In other embodiments, the insulation 18 may be provided in forms other than solid strips or tubular sleeves, such as sprays, spray foams, paint, gels, dips, etc.
In one embodiment, a ⅛ inch-thick layer of insulation 18 may be used with a steam dispersion tube 14 that has a diameter of 1½ inches. In another embodiment, a ⅛ inch-thick layer of insulation 18 may be used with a steam dispersion tube 14 that has a diameter of 2 inches. In other embodiments, a thickness less or more than ⅛ of an inch may be used depending on the size of the tubes and the insulation desired.

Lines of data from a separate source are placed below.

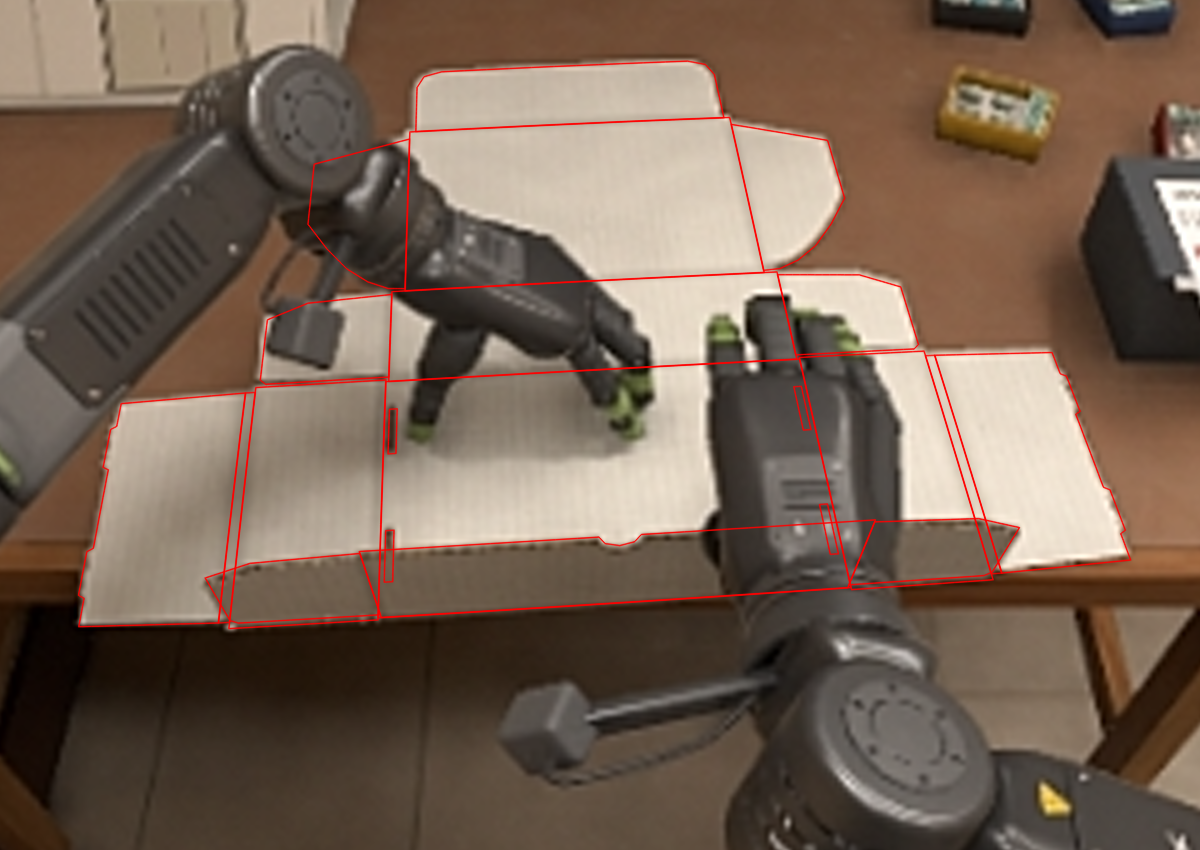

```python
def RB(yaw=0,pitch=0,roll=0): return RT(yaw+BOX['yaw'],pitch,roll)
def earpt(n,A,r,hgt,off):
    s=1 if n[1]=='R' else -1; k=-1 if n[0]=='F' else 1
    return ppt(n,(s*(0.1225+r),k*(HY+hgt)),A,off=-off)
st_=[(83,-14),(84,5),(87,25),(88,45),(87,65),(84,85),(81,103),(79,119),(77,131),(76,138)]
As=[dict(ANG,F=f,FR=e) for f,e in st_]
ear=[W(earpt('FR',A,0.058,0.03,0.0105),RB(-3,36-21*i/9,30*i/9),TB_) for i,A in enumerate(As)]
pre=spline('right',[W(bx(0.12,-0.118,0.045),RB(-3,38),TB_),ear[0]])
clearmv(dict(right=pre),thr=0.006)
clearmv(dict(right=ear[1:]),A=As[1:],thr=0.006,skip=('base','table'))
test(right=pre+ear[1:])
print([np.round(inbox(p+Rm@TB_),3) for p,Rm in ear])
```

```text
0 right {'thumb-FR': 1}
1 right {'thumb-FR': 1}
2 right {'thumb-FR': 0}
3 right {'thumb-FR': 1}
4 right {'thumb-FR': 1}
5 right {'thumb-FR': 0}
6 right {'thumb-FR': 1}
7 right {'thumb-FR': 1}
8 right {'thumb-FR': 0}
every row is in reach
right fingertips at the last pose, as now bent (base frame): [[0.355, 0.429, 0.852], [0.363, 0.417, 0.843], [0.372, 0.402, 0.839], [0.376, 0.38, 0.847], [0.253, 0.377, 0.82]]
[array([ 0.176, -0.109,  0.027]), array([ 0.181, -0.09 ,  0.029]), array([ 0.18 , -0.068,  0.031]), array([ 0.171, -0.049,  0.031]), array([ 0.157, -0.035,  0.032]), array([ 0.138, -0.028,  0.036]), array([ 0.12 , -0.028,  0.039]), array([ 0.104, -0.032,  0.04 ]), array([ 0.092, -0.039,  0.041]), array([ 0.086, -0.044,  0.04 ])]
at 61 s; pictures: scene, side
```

After attachment, if the steam carrying apparatus being covered with insulation 18 is a steam dispersion tube 14, one or more holes may be provided through both the insulation 18 and the steam dispersion tube 14. The holes may be provided in the insulation and the steam dispersion tubes by a variety of different methods including punching, drilling, burning (such as with a lazer, hot iron, or torch), via water jet, extruding, forming, etc.

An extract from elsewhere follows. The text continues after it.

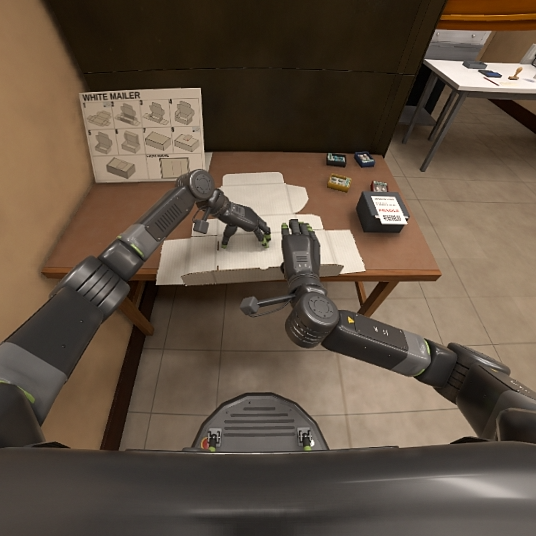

In certain embodiments, wherein the use of nozzles 16 is desired, nozzles 16 may be press fit into the hole through the insulation 18 and the steam dispersion tube 14. As discussed previously, the nozzles 16 may include shoulders 36 that capture a portion of the insulation 18 against the outer surface 22 of the steam dispersion tube 14.

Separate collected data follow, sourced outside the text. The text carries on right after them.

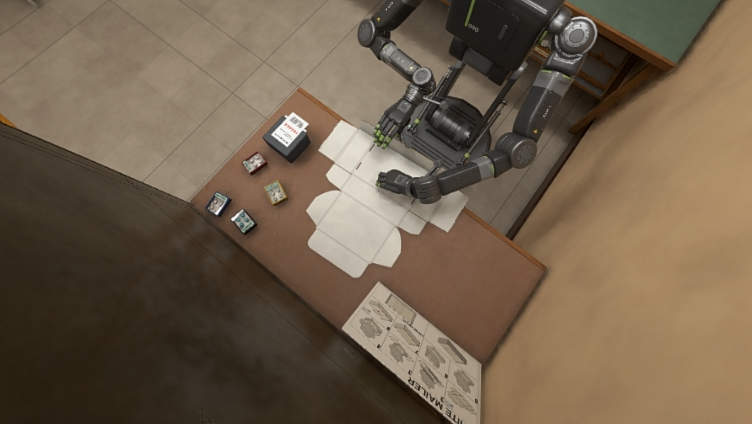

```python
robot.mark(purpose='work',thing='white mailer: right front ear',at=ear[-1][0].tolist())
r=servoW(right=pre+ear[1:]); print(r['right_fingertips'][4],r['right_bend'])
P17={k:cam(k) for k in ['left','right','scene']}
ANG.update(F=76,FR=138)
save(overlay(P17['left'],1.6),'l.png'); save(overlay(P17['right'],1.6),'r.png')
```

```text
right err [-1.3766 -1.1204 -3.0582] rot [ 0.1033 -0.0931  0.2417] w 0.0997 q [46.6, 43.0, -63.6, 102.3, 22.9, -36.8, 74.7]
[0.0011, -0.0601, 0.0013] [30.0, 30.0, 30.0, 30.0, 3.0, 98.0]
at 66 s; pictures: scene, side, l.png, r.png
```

The above method of insulation attachment does not require alteration of the manufacturing process of the steam dispersion tubes 14, and, is, thus, cost-effective. The foam wrapped tubes 14 may be run through a tube hole-creating machine just as they would be without any insulation 18. The nozzles 16 may be press fit after the machine creates the holes through the steam dispersion tube 14 and the insulation 18 just as they would be if there were no insulation 18 used.
It should be noted that other alternative methods are also available for attaching the insulation to a steam dispersion tube. For example, in another embodiment, instead of creating the holes through the insulation and the steam dispersion tube simultaneously, the holes can be separately created in the insulation and the steam dispersion tube. The insulation can, then, be attached to the tube, aligning the holes in the insulation with the holes in the dispersion tube.
Although in the aforementioned embodiments, the insulation 18 is described as being provided on at least a portion of a steam carrying apparatus, in other embodiments, the insulation 18 may, itself, form the steam carrying apparatus. In such embodiments, if the provided insulation 18 is rigid enough, other structural enhancements, such as steam dispersion tubes 14, need not be used with the insulation 18 to define a steam dispersion system.
Any of the previously listed insulation materials may be suitable for use with the herein described methods of attaching insulation to a steam dispersion apparatus. The materials may include, but certainly are not limited to, the materials listed above.
The above specification, examples and data provide a complete description of the manufacture and use of the inventive aspects of the disclosure. Since many embodiments of the inventive aspects can be made without departing from the spirit and scope of the disclosure, the inventive aspects reside in the claims hereinafter appended.